Let me try to answer this "in the narrow" (others have already described why the description "as-is" is somewhat lacking/incomplete/misleading):
In what context would any compiler generate different code for those two?
A "not-very-optimizing" compiler might generate different code in just about any context, because, while parsing, there's a difference: x[y]
is one expression (index into an array), while *(x+y)

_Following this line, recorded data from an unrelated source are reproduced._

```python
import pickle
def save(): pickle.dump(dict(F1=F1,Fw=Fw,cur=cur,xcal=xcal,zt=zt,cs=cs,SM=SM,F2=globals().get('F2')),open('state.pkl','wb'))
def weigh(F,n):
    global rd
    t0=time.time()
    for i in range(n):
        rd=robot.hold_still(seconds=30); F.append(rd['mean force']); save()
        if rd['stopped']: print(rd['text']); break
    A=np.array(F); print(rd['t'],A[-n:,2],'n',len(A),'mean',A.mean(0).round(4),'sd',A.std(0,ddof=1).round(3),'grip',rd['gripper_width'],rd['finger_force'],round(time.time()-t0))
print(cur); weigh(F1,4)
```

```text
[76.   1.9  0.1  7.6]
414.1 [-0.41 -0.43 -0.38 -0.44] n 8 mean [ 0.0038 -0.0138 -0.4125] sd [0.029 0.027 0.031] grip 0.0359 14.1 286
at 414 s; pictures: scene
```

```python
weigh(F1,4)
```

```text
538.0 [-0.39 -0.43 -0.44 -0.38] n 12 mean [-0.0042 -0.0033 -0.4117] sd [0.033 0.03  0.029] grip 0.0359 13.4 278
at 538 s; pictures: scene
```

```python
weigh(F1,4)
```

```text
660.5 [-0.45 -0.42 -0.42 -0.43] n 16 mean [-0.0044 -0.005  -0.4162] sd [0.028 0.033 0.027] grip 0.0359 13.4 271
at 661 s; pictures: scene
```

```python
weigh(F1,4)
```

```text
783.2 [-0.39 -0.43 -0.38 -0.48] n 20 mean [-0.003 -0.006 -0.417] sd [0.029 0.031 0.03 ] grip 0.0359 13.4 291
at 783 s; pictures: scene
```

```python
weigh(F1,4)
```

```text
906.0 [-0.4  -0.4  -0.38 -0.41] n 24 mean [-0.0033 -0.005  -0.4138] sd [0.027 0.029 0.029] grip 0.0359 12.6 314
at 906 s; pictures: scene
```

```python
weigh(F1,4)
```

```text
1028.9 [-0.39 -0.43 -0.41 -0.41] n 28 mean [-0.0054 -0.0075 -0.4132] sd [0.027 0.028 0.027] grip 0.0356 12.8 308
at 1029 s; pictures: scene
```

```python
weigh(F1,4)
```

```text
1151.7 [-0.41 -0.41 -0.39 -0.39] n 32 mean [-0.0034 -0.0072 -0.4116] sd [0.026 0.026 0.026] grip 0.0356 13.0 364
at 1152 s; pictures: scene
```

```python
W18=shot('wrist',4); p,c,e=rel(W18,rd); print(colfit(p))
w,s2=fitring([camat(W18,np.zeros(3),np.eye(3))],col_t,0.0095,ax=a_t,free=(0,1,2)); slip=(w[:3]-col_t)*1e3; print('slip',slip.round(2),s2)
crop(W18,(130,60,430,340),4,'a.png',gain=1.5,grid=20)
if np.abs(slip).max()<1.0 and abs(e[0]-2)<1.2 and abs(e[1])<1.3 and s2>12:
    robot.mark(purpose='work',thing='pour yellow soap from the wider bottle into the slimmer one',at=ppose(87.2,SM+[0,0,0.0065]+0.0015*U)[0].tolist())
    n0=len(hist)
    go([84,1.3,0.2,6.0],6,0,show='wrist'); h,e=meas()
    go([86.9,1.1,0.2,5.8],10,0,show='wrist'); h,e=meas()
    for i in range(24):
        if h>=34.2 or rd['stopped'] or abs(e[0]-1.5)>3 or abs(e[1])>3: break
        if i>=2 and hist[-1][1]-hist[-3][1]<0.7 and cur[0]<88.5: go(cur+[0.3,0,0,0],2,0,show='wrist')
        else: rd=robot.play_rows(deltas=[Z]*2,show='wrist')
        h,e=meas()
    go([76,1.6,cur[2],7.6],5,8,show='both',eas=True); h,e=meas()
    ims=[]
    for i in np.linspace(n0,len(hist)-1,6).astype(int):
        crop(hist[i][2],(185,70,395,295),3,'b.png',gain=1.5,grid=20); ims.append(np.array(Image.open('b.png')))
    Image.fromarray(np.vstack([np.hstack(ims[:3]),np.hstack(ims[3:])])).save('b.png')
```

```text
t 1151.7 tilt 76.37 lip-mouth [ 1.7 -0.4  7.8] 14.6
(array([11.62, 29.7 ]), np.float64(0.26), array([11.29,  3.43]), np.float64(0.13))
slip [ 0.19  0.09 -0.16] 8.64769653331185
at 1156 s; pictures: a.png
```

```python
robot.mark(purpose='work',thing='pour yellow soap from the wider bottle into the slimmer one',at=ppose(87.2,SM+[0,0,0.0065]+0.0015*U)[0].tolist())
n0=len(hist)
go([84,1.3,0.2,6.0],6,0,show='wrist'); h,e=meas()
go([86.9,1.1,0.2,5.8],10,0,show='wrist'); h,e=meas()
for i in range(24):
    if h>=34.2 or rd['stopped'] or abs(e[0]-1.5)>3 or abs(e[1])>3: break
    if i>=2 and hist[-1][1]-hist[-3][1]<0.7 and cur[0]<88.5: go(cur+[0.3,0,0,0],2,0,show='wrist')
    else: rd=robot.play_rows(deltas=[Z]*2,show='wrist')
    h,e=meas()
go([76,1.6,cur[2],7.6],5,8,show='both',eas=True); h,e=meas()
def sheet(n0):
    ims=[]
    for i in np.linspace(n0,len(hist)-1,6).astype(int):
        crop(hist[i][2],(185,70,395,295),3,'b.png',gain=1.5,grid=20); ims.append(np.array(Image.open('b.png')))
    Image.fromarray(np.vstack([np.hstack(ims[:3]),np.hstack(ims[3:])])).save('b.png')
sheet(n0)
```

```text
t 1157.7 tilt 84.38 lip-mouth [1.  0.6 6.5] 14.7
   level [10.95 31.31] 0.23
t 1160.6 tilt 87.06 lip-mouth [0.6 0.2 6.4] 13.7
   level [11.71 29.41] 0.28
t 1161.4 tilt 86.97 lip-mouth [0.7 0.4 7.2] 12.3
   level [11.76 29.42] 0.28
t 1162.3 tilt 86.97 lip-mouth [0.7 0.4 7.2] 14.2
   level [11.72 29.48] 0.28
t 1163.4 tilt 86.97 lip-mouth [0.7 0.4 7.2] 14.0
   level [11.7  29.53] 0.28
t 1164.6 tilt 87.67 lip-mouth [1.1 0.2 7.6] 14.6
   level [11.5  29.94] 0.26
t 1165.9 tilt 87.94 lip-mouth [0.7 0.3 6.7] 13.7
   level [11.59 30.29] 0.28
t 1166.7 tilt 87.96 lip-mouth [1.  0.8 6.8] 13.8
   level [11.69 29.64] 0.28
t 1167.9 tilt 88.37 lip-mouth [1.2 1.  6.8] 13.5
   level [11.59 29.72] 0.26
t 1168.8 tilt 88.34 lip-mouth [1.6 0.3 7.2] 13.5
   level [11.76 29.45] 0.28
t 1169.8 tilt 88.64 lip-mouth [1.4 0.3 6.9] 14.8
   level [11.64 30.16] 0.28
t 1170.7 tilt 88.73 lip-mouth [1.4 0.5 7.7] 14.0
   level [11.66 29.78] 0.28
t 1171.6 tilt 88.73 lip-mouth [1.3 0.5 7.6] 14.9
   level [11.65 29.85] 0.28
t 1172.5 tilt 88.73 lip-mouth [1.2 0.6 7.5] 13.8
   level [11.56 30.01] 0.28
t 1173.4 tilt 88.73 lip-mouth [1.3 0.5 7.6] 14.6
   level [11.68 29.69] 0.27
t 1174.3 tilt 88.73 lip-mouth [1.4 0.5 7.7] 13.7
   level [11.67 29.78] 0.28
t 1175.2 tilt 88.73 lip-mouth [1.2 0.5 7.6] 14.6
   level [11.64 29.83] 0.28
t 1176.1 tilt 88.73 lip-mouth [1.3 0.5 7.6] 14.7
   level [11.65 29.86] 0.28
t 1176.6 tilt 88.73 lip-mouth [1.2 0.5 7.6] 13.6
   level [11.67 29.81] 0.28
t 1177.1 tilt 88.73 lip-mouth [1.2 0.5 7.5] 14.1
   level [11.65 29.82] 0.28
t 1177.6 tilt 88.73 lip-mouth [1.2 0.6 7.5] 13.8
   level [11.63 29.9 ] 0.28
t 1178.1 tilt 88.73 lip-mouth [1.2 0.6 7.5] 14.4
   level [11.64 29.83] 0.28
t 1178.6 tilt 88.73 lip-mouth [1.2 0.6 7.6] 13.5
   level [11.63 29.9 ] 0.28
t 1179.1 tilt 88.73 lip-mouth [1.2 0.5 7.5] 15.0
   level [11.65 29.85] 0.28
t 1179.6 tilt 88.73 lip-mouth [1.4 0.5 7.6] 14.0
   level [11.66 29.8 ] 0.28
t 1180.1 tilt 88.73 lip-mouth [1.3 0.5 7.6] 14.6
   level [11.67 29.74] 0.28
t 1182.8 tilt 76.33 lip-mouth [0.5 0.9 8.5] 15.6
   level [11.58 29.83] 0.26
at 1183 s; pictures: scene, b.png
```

are two expressions (add an integer to a pointer, then dereference it). Sure, it's not very hard to recognize this (even while parsing) and treat it the same, but, if you're writing a simple/fast compiler, then you avoid putting "too much smarts into it". As an example:
char vector[] = ...;
char f(int i) {
return vector[i];
}
char g(int i) {
return *(vector + i);
}
Compiler, while parsing f()
, sees the "indexing" and may generate something like (for some 68000-like CPU):
MOVE D0, [A0 + D1] ; A0/vector, D1/i, D0/result of function
OTOH, for g()
, compiler sees two things: first a dereference (of "something yet to come") and then the adding of integer to pointer/array, so being not-very-optimizing, it could end up with:
MOVE A1, A0 ; A1/t = A0/vector
ADD A1, D1 ; t += i/D1
MOVE D0, [A1] ; D0/result = *t
Obviously, this is very implementation dependent, some compiler might also dislike using complex instructions as used for f()
(using complex instructions makes it harder to debug the compiler), the CPU might not have such complex instructions, etc.
Is there a difference between "move" from base, and "add" to base?
The description in the book is arguably not well-worded. But, I think the author wanted to describe the distinction shown above - indexing ("move" from base) is one expression, while "add and then dereference" are two expressions.
This is about compiler implementation, not language definition, the distinction which should have also been explicitly indicated in the book.